BarbriSFCourseDetails

Course Details

This CLE course will prepare class counsel to leverage the injury-in-fact requirements for Article III standing in privacy class actions in light of the recent Supreme Court opinion in Spokeo v. Robins and will outline strategies for class counsel to argue for or against whether injuries in privacy actions are concrete and particularized.

Description

On May 13, 2016, the U.S. Supreme Court’s Spokeo v. Robins ruling confirmed that the injury-in-fact requirements for Article III standing for class action plaintiffs requires that the plaintiff have suffered an injury, which is both concrete and particularized. Though in privacy class actions plaintiffs can often establish a breach, showing a concrete injury resulting from the breach is much more difficult.

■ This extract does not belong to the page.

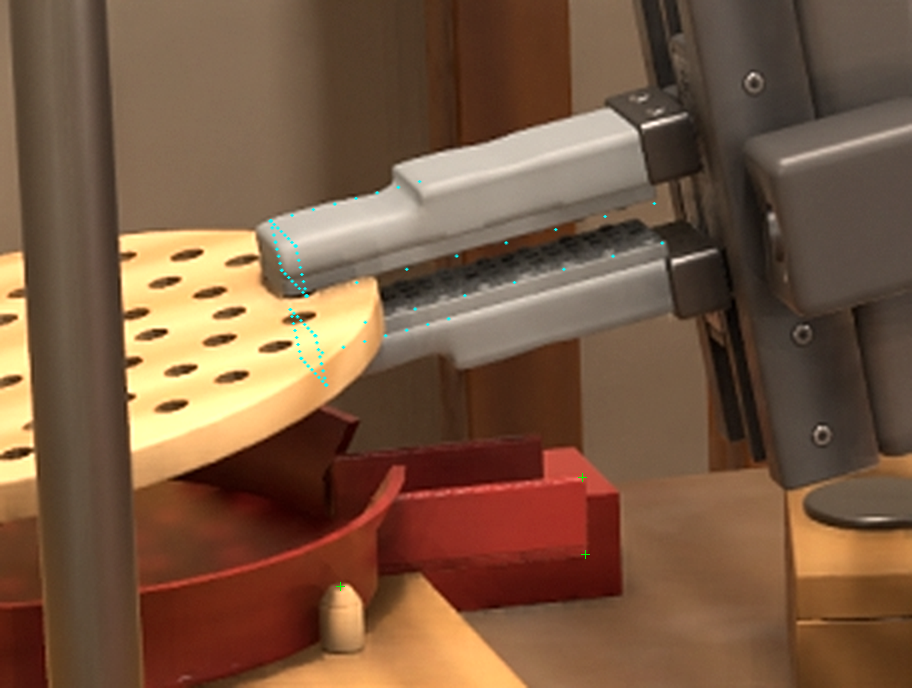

Counsel in privacy class actions are capitalizing on Spokeo, requesting courts to examine the injury requirements in pending cases by raising standing issues which would prevent the proposed class from being certified or result in decertification. Spokeo will also likely be used as ammunition for dismissal of claims where the only injury alleged is prospective misuse of stolen data and where plaintiffs allege only bare procedural violations.

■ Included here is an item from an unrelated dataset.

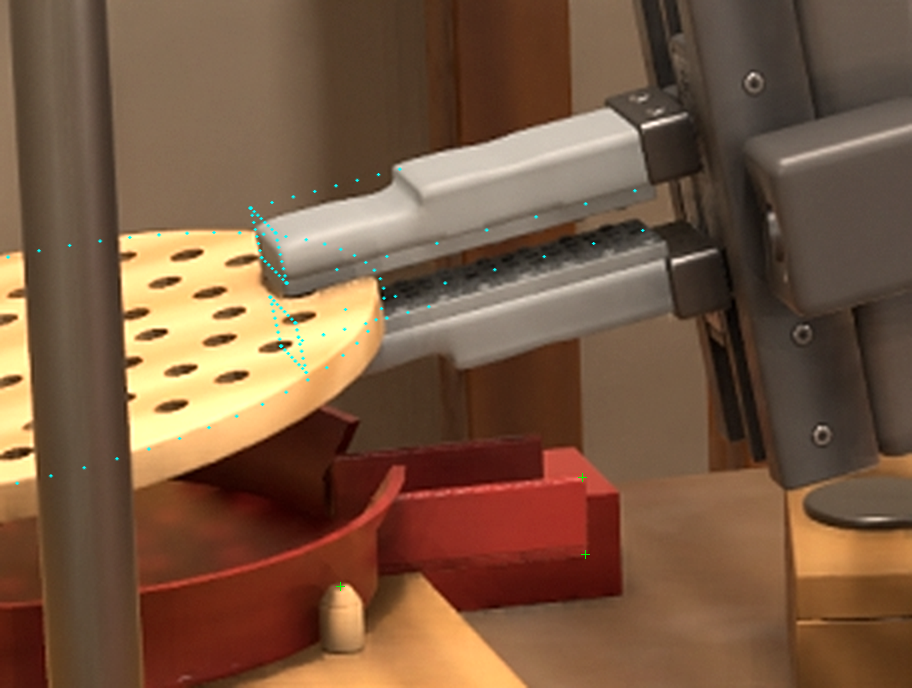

The Court did, however, reiterate that intangible injuries can be concrete and explained that its ruling does not mean that the risk of real harm cannot satisfy the requirement of concreteness. The Court also left open the door for further disputes on standing in its acknowledgment that a violation of a procedural right granted by statute can, in some circumstances, be sufficient to constitute injury-in-fact.

Listen as our authoritative panel examines the effect of Spokeo on privacy class actions and provides in-depth analysis of the injury-in-fact requirements for Article III standing in the context of privacy injury.

Outline

  1. Injury-in-fact post-Spokeo
  2. Tangible vs. intangible injury under Spokeo
  3. Violations of statutes which provide for private causes of action after Spokeo

Benefits

The panel will review these and other key issues:

  • What must a privacy class action plaintiff allege to establish Article III standing post-Spokeo?
  • Can intangible privacy injuries constitute injury-in-fact?
  • Are fears that data could be used to harm individual privacy interests sufficient to establish injury-in-fact?
  • Can procedural harms satisfy the Spokeo requirements?